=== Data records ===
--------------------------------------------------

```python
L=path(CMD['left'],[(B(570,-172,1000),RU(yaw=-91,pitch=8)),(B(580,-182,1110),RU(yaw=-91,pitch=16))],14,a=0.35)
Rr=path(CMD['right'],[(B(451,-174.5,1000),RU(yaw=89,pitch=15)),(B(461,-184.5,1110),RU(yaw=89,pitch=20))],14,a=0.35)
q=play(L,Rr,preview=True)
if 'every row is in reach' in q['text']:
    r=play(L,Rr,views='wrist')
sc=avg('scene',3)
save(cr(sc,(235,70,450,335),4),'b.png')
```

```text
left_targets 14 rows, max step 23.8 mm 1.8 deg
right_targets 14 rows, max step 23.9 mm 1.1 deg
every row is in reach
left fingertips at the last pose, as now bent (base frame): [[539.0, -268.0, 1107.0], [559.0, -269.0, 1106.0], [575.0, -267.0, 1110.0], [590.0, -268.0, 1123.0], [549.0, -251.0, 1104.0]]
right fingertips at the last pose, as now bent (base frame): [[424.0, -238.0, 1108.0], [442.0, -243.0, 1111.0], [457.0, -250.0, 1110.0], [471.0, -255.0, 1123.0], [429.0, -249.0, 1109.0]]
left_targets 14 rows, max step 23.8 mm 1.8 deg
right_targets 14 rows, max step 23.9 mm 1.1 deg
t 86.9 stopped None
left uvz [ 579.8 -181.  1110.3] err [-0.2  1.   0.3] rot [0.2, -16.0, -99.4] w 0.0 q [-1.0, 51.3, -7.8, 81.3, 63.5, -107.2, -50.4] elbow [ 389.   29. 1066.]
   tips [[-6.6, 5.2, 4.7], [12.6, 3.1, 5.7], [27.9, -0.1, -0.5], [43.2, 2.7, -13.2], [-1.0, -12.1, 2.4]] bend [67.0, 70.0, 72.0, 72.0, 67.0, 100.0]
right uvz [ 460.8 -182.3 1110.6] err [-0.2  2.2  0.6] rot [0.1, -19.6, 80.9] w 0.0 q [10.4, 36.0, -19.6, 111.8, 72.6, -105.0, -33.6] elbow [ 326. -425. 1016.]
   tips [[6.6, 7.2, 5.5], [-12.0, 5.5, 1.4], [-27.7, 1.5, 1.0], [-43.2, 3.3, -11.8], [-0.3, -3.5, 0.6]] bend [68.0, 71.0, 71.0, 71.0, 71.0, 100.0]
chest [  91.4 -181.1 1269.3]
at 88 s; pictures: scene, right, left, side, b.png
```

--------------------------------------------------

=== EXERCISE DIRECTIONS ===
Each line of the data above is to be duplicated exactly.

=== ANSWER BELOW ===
```python
L=path(CMD['left'],[(B(570,-172,1000),RU(yaw=-91,pitch=8)),(B(580,-182,1110),RU(yaw=-91,pitch=16))],14,a=0.35)
Rr=path(CMD['right'],[(B(451,-174.5,1000),RU(yaw=89,pitch=15)),(B(461,-184.5,1110),RU(yaw=89,pitch=20))],14,a=0.35)
q=play(L,Rr,preview=True)
if 'every row is in reach' in q['text']:
    r=play(L,Rr,views='wrist')
sc=avg('scene',3)
save(cr(sc,(235,70,450,335),4),'b.png')
```

```text
left_targets 14 rows, max step 23.8 mm 1.8 deg
right_targets 14 rows, max step 23.9 mm 1.1 deg
every row is in reach
left fingertips at the last pose, as now bent (base frame): [[539.0, -268.0, 1107.0], [559.0, -269.0, 1106.0], [575.0, -267.0, 1110.0], [590.0, -268.0, 1123.0], [549.0, -251.0, 1104.0]]
right fingertips at the last pose, as now bent (base frame): [[424.0, -238.0, 1108.0], [442.0, -243.0, 1111.0], [457.0, -250.0, 1110.0], [471.0, -255.0, 1123.0], [429.0, -249.0, 1109.0]]
left_targets 14 rows, max step 23.8 mm 1.8 deg
right_targets 14 rows, max step 23.9 mm 1.1 deg
t 86.9 stopped None
left uvz [ 579.8 -181.  1110.3] err [-0.2  1.   0.3] rot [0.2, -16.0, -99.4] w 0.0 q [-1.0, 51.3, -7.8, 81.3, 63.5, -107.2, -50.4] elbow [ 389.   29. 1066.]
   tips [[-6.6, 5.2, 4.7], [12.6, 3.1, 5.7], [27.9, -0.1, -0.5], [43.2, 2.7, -13.2], [-1.0, -12.1, 2.4]] bend [67.0, 70.0, 72.0, 72.0, 67.0, 100.0]
right uvz [ 460.8 -182.3 1110.6] err [-0.2  2.2  0.6] rot [0.1, -19.6, 80.9] w 0.0 q [10.4, 36.0, -19.6, 111.8, 72.6, -105.0, -33.6] elbow [ 326. -425. 1016.]
   tips [[6.6, 7.2, 5.5], [-12.0, 5.5, 1.4], [-27.7, 1.5, 1.0], [-43.2, 3.3, -11.8], [-0.3, -3.5, 0.6]] bend [68.0, 71.0, 71.0, 71.0, 71.0, 100.0]
chest [  91.4 -181.1 1269.3]
at 88 s; pictures: scene, right, left, side, b.png
```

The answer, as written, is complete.